Seedrs and Crowdcube have terminated their £140m planned merger following the announcement from the Competition and Markets Authority (CMA) that it is set to block the deal.
Seedrs has also announced a new funding round, with further details to be announced in due course.
The equity crowdfunding platforms unveiled plans to merge last October, subject to regulatory approval, then the CMA fast-tracked its inquiry into the proposed merger in November.
Seedrs and Crowdcube have agreed to terminate the planned merger after expressing disappointment at the CMA’s provisional findings and announcement.
Read more: Seedrs and Crowdcube: A P2P history
“Following on our message about the CMA’s provisional findings yesterday, I wanted to share with you that we have agreed to terminate our merger with Crowdcube,” said Jeff Kelisky, chief executive of Seedrs and Jeff Lynn, co-founder and executive chairman of Seedrs, in an email to investors.
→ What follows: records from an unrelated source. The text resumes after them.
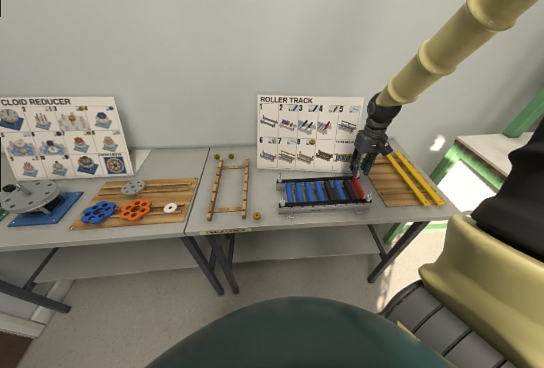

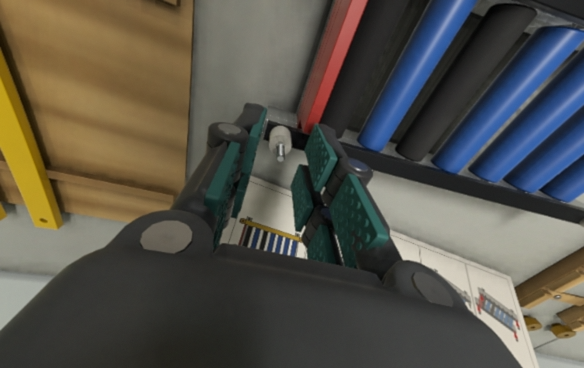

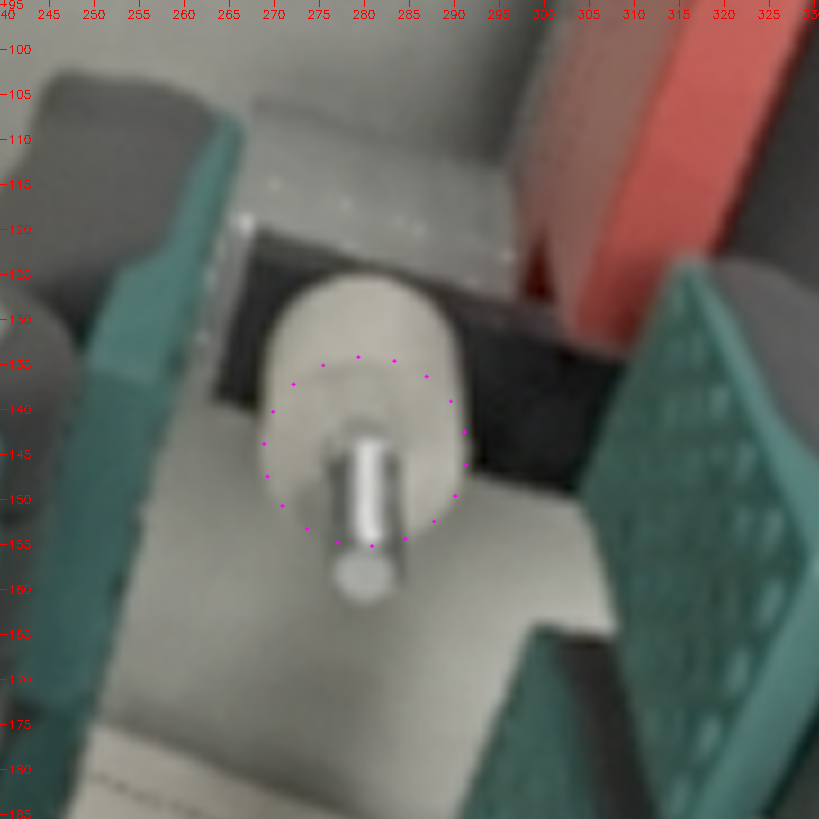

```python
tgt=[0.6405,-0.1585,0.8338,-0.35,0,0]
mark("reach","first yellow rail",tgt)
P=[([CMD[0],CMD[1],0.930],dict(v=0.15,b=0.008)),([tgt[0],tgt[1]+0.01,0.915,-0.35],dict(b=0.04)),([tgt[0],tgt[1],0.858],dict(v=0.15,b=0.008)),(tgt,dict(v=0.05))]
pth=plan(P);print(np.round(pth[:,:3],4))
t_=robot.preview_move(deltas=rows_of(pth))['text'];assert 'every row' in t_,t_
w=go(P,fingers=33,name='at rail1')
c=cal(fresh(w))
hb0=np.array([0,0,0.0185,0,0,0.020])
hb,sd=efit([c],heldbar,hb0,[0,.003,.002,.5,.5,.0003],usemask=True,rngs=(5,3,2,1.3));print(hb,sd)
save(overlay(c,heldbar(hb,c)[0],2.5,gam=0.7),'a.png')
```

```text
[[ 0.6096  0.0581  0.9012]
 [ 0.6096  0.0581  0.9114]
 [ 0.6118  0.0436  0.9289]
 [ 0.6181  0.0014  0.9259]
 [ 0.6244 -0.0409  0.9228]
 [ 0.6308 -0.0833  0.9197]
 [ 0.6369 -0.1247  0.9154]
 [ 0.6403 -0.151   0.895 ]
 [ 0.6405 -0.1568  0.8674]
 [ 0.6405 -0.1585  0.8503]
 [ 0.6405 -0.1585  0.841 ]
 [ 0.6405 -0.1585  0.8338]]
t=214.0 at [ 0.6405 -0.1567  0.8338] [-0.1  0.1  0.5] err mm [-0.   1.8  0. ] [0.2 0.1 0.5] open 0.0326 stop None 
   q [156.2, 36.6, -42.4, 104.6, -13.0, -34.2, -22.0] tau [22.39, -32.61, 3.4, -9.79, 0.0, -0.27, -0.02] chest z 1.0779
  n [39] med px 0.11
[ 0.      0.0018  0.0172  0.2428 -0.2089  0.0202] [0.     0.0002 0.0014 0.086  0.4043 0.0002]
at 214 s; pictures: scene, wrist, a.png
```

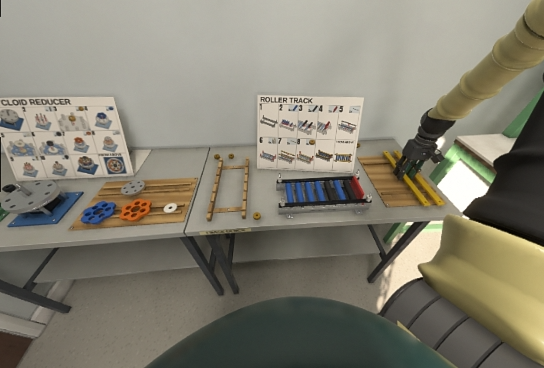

“We fervently disagree with the CMA’s view, but given the low likelihood that they will change their mind at this point, we have concluded that it does not make sense to continue the battle.
“However, we had prepared for this possibility, and we’re pleased to announce that we have agreed a new funding round for the business. Given the strength of the business’s recent performance, we will be able to use this round to return to our pursuit of major growth initiatives. We will share full details of the round very shortly.
“Thank you again for all of your support for Seedrs, and here’s to our great opportunities ahead!”
“We have jointly agreed with Seedrs, in line with the terms of the proposed acquisition, that both parties are withdrawing from the transaction following the CMA’s findings,” a statement from Crowdcube said.
“We’re obviously disappointed with the CMA’s decision, however, Crowdcube recorded outstanding levels of growth in the last 12 months and remains in a very strong financial position following record revenue in 2020 and two consecutive quarters of profitability.
“We continue to invest in our people and products and we expect to be profitable again in the first half of 2021 with an unprecedented level of high profile European businesses set to fundraise with us in the coming weeks.”
Earlier this year Seedrs and Crowdcube warned that their platforms could be forced to close and businesses would lose a route to funding if the planned merger was blocked. The CMA said it carefully considered the firms’ arguments as part of its investigation.